When I suggested it would be tough leaving this spread for the
colossus he was then building in Palm Springs, Hope shrugged and said
he regarded moving there like playing permanent hooky.
I was armed with dozens of old photographs supplied by Hope’s
friends and associates, and he responded to them with honest delight
-- and always a story. There was, for example, his first love and
vaudeville dance partner, named Mildred Rosequist. When Hope wanted
to take their act on the road, Mildred’s mother said an emphatic
“No.” Thirty years later, Mildred resurfaced in the audience of a
Hope TV show and told him afterward: “If my mother was alive, I’d
punch her right in the mouth.”
And then there was another early member of Hope’s vaudeville act
who got ptomaine poisoning from a piece of pie in Huntington, W.Va.
-- Hope was clear on such details -- and died.
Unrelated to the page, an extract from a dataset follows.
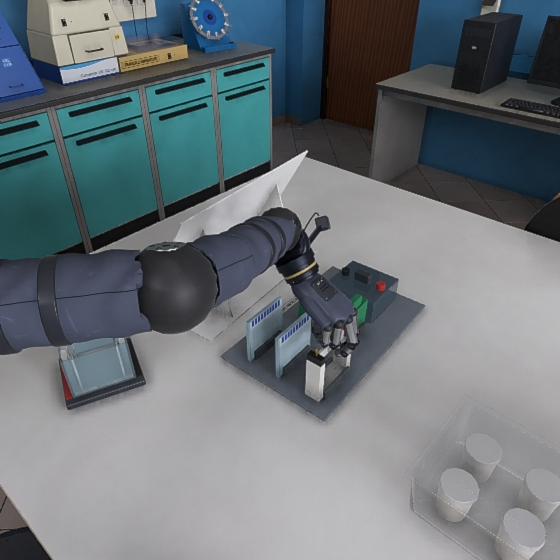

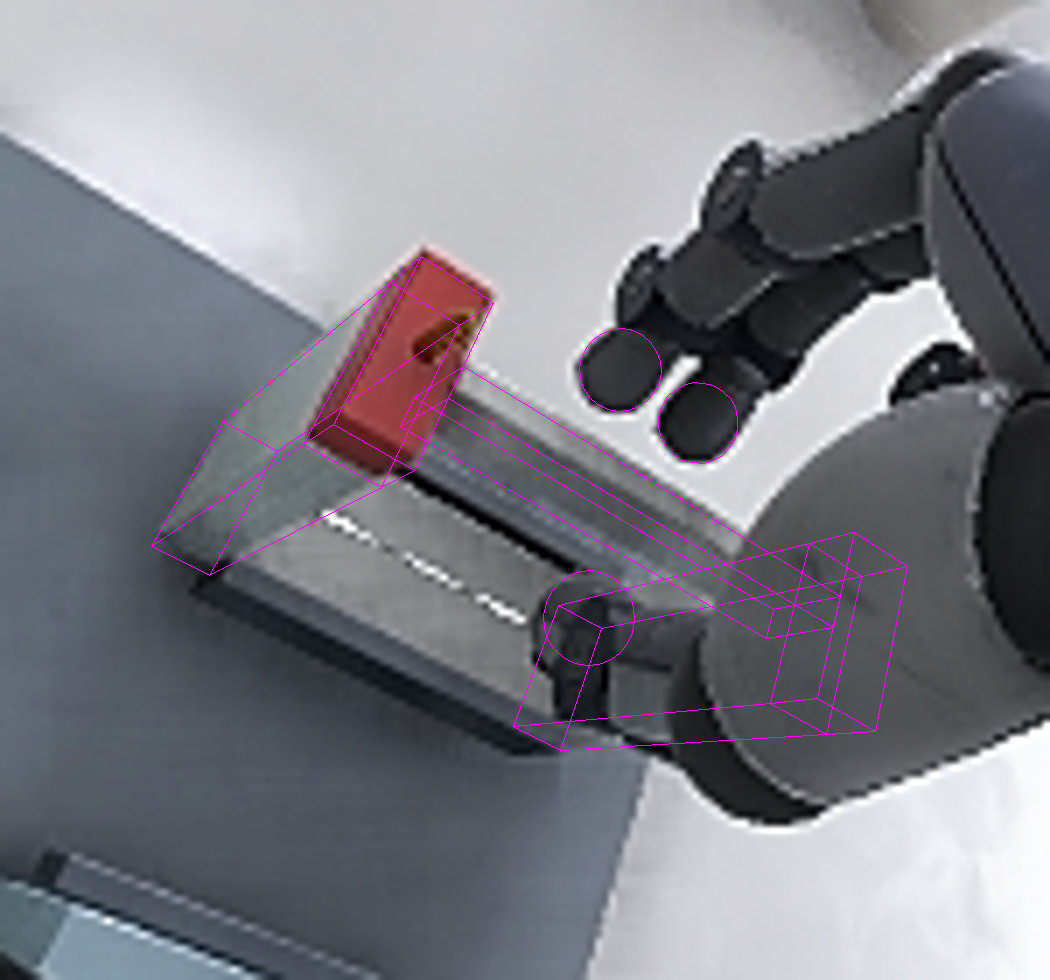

Said Hope, “Maybe
you’d better not mention this because nobody there will ever eat pie
again.”
So it went through the recollection of a life. Hope had one-liners
to capture the essence of almost every memory, and it is doubtful if
Hope, himself, knew if the comments were spontaneous or parked in the
vast warehouse of jokes he carried about in his head for a century.
Most of the comedians I interviewed during this period were not funny
in conversation. They tended to be dour and downbeat. Hope was
different. He was animated and raunchy with a remarkably appropriate
story for every occasion.
American fighting men and women in three wars loved him, and he --
in turn -- loved them. I firmly believe that Hope was the only
civilian in history who was capable of standing military protocol on
its head and getting away with it. In one of his early performances
for troops in World War II, he invited enlisted men confined to the
rear of the audience to come forward and fill in empty seats in the
officers’ section. The response was so wildly enthusiastic that Hope
made a regular practice of putting dogfaces into the prime seats
thereafter.
“I’ve played before millions of GIs in every part of the world and
in every theater of three different wars,” he told me, “and I could
never define any substantial differences between the guys in any of
those wars. We would go on with shows that couldn’t even be assembled
at the Hollywood Bowl, and you could just feel the electricity. I
used to step back when somebody else was on and just look at the
faces in the audience. What exciting moments those were. And the
reception and the faces never changed one iota, from war to war or
place to place.”
Not all the memories brought up by the photographs inspired jokes.
Hope was especially sensitive to the perceptions of him as a hawk
during the three wars he entertained American troops.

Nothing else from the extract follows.